Aos 6 meses de Gravidez, eu já havia comprado quase tudo, e já havia decidido o nome do bebê. Descobrimos que era outro menino. Théo, seria o nome dele. Nossa, ouvi tanta critica por ser um nome pequeno, "que nome estranho" ouvi, mas o significado do nome era gigantesco. Mas, quando escolhi Théo, queria fazer uma homenagem ao DEUS que me criou, que havia permitido outra gravidez, que havia permitido eu gerar novamente mesmo depois de tanto tempo. E o Théo estava crescendo a data dia, e eu sonhava com ele. Um dia, após uma briga feia que tive com meu sogro, minha pressão subiu muito, e um sobrinho meu querido me chamou pra um culto no lar, na casa dele. Chegando lá, o Pastor ao pegar na minha mão, me deu a paz, mas ficou quieto. Me pus de joelhos e orei ao Senhor. O Final do culto, o pastor disse que havia visto uma mão linda, perfeita, descendo do céu, e pegando uma rosa branca num belo jardim, e levando para o céu novamente. Quando ouvi, pensei, sou eu. Eu vou morrer. E agora.... Meu marido ficará sozinho com um bebê pequeno, a ser criado sem a mãe, como ele vai fazer. E meu outro filho, só tinha 15 anos, já sem mãe. Eu tinha a certeza que o Senhor haveria de me levar. Orei muito.

As Brigas

Depois da gravidez, a minha vida e idéias mudaram muito. Um dos meus maiores enjoos, era meu sogro.

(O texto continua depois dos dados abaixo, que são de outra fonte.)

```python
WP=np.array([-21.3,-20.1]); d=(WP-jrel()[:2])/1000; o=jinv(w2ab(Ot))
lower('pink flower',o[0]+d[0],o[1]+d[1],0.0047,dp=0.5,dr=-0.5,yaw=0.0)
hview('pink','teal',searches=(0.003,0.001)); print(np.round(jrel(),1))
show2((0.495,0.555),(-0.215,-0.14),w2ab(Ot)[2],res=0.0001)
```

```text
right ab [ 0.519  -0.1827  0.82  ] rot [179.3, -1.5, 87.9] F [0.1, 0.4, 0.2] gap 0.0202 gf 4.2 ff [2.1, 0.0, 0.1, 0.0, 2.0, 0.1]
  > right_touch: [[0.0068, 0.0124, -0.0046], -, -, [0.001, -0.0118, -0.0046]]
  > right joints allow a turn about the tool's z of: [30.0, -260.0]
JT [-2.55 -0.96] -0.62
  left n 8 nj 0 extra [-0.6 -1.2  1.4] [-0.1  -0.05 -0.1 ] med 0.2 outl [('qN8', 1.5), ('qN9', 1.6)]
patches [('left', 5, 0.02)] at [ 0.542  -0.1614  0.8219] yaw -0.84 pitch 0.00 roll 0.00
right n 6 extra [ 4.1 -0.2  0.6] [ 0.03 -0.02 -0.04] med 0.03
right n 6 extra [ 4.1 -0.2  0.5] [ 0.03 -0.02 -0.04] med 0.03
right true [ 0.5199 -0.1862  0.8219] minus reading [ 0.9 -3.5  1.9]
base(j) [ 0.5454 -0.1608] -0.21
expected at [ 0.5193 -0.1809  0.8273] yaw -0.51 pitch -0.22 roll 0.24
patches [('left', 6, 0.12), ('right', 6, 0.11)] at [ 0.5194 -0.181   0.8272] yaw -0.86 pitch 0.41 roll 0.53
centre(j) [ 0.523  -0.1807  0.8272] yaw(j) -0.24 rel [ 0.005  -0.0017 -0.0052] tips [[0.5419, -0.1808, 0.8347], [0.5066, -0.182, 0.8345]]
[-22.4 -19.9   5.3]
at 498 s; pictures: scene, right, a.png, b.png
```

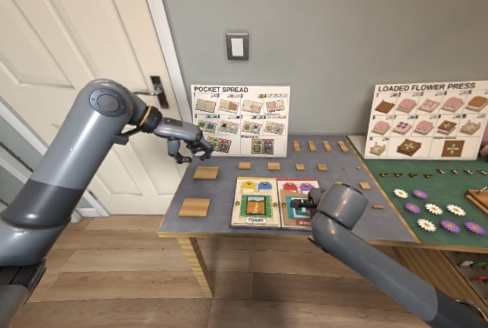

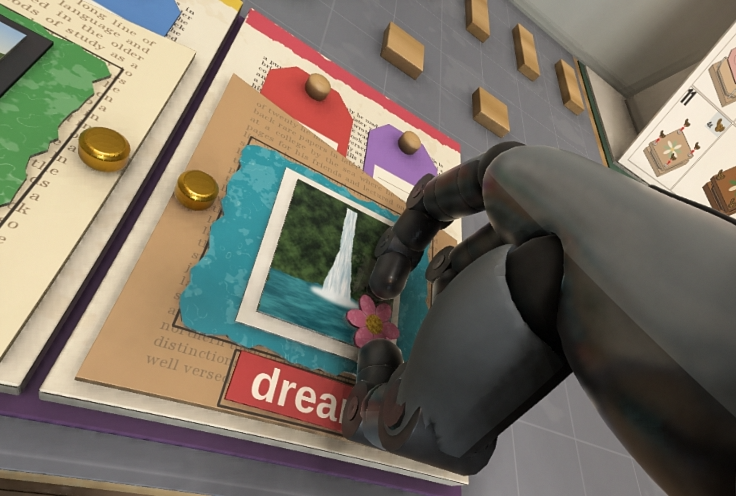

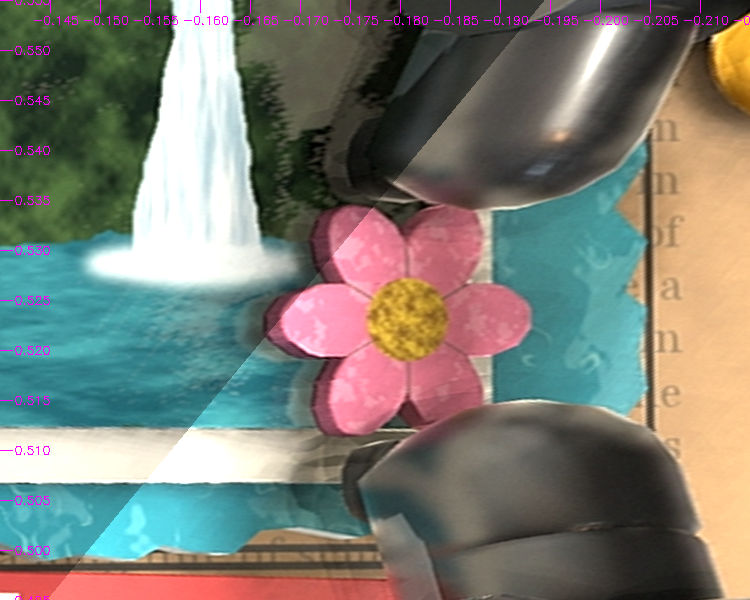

Até a voz dele me irritava profundamente. Eu comecei a ficar mais tempo no meu serviço do que na minha própria casa. Parecia que era pura implicância de gravida, mas ele fazia questão de me provocar. Foi uma das partes mais difíceis da minha gravidez. Eu tinha uma vida tão boa, e de repente, havia duas pessoas dentro da minha própria casa, que faziam de tudo pra me provocar, eu com uma gravidez de risco, com uma pressão que variava entre 140x90 a 180x110. Chorava todos os dias, chorei muito em baixo do chuveiro pra ninguém ver. Meu esposo fazia tudo que eu pedia, afinal de contas, era um bebê tão esperado, havia nos revigorado como casal, e ao mesmo tempo estava sendo tão difícil pra mim aquela situação. Ele fica entre a cruz e a espada, pois enquanto por um lado era muita felicidade, pela gravidez, por outro lado, era bastante ruim, ele vendo o próprio pai e sobrinha, fazendo de tudo pra me irritar. Meu filho mais velho, vendo tudo isso, cada dia se revoltava mais e mais. Enfim, uma situação totalmente fora de controle. Minha vontade era sumir. Eu só me sentia bem no meu trabalho. O Bebê a cada dia crescendo, ele mexia muito e eu conversava muito com ele. Mas, em casa, a tristeza tomava conta de mim. Eu não conseguia ficar feliz.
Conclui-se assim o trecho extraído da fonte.